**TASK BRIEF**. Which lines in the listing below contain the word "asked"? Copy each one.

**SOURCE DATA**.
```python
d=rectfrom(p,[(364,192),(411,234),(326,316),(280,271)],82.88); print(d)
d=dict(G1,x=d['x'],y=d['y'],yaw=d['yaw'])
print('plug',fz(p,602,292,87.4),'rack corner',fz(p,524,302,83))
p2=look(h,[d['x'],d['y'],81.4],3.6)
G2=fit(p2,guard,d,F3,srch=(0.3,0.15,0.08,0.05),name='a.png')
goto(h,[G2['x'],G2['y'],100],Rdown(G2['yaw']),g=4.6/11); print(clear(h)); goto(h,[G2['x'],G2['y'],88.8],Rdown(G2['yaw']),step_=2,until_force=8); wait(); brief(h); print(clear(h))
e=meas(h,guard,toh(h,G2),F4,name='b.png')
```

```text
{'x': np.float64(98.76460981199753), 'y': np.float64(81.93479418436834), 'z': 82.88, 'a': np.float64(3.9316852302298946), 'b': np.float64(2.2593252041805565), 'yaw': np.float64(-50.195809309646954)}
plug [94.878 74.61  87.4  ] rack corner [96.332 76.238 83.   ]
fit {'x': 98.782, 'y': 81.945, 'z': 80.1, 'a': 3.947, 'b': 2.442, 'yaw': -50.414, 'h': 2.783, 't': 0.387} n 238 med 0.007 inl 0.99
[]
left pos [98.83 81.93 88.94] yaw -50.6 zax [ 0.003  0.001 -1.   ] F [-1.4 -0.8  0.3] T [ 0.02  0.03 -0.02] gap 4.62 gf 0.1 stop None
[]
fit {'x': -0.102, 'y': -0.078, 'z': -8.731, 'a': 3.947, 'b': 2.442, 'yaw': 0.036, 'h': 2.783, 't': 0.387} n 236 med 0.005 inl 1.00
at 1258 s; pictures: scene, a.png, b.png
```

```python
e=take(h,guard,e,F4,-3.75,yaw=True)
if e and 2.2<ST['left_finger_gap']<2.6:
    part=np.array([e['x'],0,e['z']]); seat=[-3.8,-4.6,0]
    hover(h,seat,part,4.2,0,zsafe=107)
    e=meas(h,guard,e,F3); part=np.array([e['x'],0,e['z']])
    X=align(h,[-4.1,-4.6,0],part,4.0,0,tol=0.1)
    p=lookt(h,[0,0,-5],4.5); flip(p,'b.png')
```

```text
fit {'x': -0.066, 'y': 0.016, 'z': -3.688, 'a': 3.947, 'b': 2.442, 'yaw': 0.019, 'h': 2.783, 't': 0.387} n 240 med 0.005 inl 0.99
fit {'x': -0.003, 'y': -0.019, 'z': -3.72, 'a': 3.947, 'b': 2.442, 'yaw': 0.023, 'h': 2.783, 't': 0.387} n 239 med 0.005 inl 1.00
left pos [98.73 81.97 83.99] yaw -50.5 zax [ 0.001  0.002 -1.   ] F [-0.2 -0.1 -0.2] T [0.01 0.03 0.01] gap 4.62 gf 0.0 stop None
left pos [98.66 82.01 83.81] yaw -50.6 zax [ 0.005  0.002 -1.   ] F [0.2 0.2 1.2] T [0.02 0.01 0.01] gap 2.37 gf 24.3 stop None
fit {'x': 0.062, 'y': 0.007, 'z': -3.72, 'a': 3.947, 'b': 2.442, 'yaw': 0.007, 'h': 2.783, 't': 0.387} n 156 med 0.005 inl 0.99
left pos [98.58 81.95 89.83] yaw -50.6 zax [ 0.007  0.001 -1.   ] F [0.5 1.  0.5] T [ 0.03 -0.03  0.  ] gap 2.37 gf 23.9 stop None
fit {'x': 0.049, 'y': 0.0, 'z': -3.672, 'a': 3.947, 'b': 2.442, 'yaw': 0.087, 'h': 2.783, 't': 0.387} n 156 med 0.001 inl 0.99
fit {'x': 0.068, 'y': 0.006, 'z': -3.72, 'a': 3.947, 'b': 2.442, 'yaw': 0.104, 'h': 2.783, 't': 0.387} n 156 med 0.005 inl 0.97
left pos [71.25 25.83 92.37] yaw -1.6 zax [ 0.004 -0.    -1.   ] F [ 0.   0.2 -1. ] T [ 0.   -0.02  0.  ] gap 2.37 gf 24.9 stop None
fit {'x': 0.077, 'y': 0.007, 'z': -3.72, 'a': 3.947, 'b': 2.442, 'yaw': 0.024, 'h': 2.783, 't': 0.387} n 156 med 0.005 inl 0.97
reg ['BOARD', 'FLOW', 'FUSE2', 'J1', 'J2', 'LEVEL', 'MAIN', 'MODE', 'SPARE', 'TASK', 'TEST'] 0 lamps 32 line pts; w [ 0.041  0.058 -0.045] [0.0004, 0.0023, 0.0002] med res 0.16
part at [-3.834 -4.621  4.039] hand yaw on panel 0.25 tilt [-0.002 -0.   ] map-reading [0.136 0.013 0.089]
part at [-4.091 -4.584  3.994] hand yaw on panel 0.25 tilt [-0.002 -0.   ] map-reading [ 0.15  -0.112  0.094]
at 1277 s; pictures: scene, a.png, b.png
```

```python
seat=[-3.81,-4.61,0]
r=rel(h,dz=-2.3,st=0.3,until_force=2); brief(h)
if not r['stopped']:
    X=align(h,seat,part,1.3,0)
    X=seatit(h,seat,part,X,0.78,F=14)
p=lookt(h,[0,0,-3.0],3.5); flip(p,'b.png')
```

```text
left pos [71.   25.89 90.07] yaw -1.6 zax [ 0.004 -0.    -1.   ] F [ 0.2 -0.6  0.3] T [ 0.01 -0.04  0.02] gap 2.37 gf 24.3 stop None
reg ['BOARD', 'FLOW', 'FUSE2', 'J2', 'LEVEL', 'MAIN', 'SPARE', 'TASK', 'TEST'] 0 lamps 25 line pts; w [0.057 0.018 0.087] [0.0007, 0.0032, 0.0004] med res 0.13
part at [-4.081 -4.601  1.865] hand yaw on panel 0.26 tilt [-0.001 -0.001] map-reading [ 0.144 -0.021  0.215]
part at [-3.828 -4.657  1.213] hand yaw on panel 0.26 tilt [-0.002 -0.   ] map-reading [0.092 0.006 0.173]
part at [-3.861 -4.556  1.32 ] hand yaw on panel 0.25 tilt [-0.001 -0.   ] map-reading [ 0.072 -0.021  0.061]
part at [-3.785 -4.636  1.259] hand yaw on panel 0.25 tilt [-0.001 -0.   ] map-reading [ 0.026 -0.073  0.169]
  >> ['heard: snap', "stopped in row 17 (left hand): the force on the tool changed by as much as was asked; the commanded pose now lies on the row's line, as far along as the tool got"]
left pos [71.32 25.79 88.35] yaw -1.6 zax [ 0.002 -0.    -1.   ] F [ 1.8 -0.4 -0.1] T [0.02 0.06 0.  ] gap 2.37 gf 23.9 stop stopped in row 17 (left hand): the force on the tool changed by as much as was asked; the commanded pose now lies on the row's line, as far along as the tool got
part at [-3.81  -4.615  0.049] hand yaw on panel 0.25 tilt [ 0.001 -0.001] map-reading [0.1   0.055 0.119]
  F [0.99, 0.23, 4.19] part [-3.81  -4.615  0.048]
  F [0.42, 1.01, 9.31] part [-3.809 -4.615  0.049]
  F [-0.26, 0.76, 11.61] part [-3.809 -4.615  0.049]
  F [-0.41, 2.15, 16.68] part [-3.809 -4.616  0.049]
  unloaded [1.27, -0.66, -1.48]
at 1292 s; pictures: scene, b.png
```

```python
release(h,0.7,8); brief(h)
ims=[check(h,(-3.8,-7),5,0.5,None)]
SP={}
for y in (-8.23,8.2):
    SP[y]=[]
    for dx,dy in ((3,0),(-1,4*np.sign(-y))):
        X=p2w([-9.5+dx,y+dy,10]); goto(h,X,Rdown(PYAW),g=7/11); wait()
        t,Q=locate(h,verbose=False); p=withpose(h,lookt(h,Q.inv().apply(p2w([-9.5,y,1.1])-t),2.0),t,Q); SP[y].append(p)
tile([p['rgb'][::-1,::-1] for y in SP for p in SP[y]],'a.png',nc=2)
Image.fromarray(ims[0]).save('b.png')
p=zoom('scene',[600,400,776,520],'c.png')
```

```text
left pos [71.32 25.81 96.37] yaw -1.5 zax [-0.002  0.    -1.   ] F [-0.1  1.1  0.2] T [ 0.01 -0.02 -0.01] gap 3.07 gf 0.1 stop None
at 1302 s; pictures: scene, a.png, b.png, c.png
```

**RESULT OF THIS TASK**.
  >> ['heard: snap', "stopped in row 17 (left hand): the force on the tool changed by as much as was asked; the commanded pose now lies on the row's line, as far along as the tool got"]
left pos [71.32 25.79 88.35] yaw -1.6 zax [ 0.002 -0.    -1.   ] F [ 1.8 -0.4 -0.1] T [0.02 0.06 0.  ] gap 2.37 gf 23.9 stop stopped in row 17 (left hand): the force on the tool changed by as much as was asked; the commanded pose now lies on the row's line, as far along as the tool got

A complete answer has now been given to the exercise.